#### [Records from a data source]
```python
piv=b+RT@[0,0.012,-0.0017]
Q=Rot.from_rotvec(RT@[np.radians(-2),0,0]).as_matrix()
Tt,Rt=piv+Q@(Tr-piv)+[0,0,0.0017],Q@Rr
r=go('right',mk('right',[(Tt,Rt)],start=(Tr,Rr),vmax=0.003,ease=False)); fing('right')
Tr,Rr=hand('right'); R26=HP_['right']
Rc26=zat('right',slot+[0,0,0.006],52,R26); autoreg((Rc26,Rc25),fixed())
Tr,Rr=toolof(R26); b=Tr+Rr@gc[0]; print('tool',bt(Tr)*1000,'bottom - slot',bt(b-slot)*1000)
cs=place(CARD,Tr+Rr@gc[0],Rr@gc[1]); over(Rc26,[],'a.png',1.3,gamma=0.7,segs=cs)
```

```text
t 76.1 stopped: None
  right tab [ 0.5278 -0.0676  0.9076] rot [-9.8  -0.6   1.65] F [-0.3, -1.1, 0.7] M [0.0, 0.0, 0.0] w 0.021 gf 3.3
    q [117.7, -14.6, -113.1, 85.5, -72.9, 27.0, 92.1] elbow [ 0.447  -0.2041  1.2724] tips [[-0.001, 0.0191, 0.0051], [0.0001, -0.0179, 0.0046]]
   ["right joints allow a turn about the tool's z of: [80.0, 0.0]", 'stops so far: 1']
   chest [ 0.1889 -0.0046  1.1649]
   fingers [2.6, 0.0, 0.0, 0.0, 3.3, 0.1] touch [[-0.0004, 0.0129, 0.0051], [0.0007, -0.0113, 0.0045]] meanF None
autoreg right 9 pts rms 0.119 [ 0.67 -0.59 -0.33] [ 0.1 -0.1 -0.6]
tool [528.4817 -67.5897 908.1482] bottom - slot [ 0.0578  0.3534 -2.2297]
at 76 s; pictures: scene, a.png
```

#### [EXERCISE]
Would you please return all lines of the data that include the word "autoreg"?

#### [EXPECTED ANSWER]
Rc26=zat('right',slot+[0,0,0.006],52,R26); autoreg((Rc26,Rc25),fixed())
autoreg right 9 pts rms 0.119 [ 0.67 -0.59 -0.33] [ 0.1 -0.1 -0.6]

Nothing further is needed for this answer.